Of course, we’d post the rate on the sign at the gate so everyone could see it. And even pay bonuses based on the rate. But only the guys over in the Safety Office could tell us what the rate actually meant.

What kind of a performance measure is that?

Everybody in operations keeps score for the business; the Safety office tells us how well we were doing at safety.

Every shift, our staff added up their business performance numbers. Because they helped collect the data, they knew all about the numbers and the reasons why they were what they were. If you had a question about yesterday’s production or shipments, you could pick up the phone and ask the guy on the production line or in the warehouse what the story was. He’d tell you all about the reasons why production was up or shipments were down.

Our safety department counted the safety performance numbers. They’d get the medical reports; accident and near miss reports, training records; and medical costs from the insurance carrier. Then they’d report the results to us managers.

That process usually left the rest of the organization right out of the loop. We’d be the first to hear about problems and trends, and have nobody to ask about the trends or what was really going on. What kind of system is that?

For the business, we had lots of things to count; for safety, we often counted zeroes.

We counted production in units, pounds, barrels, feet, dollars and miles. There were plenty of those to count: everybody worked hard and produced a lot. Counting items was a huge part of our lives, as well it should.

Fortunately, we seldom had anything to count for safety performance. People came in, worked and went home safe at the end of the day. That’s good news in every respect, but it did leave us counting a lot of zero’s.

Zeros look good on the scoreboard. They aren’t of much use in telling whether our performance was getting better or worse. We’d go for a long stretch with no injuries. Then, bam, in a matter of a few weeks, we see at a couple of injuries and that would send the injury rate off the charts. We were either doing great or doing awful, and we never could predict from the injury numbers what would happen in the future.

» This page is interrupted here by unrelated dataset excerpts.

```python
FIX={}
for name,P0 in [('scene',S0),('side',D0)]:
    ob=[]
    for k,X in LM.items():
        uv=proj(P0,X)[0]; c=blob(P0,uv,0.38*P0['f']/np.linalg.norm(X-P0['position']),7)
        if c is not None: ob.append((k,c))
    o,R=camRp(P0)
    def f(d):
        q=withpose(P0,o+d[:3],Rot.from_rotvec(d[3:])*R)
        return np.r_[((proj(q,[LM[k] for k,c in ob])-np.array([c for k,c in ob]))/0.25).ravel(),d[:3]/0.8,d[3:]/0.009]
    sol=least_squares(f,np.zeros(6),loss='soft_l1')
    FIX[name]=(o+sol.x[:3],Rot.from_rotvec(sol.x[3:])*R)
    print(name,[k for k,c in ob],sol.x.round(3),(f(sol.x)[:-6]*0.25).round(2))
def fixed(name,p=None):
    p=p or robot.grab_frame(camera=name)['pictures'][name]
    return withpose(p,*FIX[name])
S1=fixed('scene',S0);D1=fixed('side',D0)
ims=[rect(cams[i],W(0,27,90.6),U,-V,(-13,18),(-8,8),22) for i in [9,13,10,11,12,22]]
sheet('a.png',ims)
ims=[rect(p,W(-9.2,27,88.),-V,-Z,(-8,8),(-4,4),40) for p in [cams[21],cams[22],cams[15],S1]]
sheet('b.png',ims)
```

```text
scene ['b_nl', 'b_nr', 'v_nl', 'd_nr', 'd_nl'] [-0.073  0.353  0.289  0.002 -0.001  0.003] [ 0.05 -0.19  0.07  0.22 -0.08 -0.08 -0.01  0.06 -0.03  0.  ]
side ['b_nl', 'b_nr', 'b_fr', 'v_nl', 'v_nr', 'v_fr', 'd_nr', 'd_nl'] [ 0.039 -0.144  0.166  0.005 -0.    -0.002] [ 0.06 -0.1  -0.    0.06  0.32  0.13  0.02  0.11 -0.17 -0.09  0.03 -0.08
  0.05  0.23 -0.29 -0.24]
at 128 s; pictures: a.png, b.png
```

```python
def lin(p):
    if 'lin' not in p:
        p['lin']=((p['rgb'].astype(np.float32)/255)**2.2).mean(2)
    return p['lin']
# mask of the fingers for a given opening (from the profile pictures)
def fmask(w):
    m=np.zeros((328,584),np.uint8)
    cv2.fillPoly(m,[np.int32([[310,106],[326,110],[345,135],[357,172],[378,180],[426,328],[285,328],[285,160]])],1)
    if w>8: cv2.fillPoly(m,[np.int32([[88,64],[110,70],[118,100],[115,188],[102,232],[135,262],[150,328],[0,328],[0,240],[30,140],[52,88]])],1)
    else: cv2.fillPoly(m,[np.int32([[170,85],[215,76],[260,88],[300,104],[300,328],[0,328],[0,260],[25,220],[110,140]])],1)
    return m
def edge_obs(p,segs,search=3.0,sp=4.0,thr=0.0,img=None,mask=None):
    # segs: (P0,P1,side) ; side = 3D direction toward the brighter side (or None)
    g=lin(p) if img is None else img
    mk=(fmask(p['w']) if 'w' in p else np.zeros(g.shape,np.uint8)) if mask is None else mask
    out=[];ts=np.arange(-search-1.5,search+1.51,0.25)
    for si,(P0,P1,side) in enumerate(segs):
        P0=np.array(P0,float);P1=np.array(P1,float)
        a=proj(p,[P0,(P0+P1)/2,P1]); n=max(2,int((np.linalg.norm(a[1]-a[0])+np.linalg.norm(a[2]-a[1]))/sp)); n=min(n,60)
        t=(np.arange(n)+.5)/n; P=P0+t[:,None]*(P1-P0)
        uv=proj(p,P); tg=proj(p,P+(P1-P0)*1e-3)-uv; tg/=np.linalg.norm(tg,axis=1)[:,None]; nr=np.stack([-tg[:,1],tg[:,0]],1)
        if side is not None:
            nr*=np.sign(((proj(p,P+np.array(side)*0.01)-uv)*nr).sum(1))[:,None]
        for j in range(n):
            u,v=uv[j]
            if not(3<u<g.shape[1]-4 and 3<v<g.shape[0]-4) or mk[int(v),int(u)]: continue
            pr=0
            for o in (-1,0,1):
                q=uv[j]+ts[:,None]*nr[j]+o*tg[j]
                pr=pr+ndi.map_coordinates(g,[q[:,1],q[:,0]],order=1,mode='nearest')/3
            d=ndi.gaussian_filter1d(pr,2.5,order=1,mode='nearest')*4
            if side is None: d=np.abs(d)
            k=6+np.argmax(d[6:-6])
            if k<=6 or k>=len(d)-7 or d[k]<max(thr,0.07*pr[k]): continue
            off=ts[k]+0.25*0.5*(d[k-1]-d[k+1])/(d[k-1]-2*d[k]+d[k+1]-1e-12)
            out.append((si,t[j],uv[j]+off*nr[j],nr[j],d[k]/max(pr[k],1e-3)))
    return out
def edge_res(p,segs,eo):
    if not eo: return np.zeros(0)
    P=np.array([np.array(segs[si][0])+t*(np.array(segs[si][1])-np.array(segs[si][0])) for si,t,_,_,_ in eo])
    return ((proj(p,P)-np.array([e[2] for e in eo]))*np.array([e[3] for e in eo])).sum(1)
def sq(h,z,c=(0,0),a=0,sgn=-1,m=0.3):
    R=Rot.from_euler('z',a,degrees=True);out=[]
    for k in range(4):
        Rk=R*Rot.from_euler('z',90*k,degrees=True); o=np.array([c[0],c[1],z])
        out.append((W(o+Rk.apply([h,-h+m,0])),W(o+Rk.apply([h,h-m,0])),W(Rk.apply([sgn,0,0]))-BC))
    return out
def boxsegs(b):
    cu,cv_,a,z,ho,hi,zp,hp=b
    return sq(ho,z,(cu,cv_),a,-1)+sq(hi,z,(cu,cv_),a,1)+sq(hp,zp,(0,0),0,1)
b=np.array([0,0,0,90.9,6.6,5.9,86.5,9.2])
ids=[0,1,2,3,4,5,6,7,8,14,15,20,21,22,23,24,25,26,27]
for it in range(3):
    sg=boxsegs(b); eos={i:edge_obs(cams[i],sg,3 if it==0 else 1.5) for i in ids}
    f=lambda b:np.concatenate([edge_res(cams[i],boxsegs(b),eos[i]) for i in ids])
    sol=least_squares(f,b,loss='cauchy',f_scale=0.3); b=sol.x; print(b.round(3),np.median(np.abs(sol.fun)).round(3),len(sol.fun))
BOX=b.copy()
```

Everybody could tell good from bad performance for the business; for safety, sometimes we weren’t sure which direction was up.

Run a few weeks in a row at less than capacity, and everybody in the company knew there was a production problem. If we managed to come in below budget, we were heroes. When the number of customer complaints decreased, we all saw that as a good development which would ultimately show up in sales and profits.

For some of our safety measures, good and bad weren’t all that clear. Say, for example, the times when the number of near miss incidents was on the rise: did that mean we were headed for a big problem? We managers never could agree on the answer to that one. Half of us said, “watch out” and half of us said “good news.”

If we say that safety meeting attendance was falling, should we worry that we were about to have an accident? Everybody knew the relationship between customer complaint and sales, but we were never sure about the relationship between safety meetings and injuries.

In operations, if we didn’t have enough data to know what to do, we collected more data. For safety, we’d usually act on the data we had.

When we had production or product quality problems, we were always quick to call in the experts. They knew how to dig through the data and find the cause of the problem. If the cause couldn’t be found, they’d go out and collect more data until they had the information they needed.

When it came to safety problems, it seemed like we never needed to call in the experts. Or collect more data. Or admit that the answer wasn’t obvious. We managers were always sure we knew what the problem was, and how to correct it.

Or so we thought.

In retrospect, we should have followed our approach of measuring product quality, customer satisfaction, and reliability. That would have made our lives as far simpler, and we probably would have gotten better results with less effort.

It’s one of the biggest mistakes we managers made.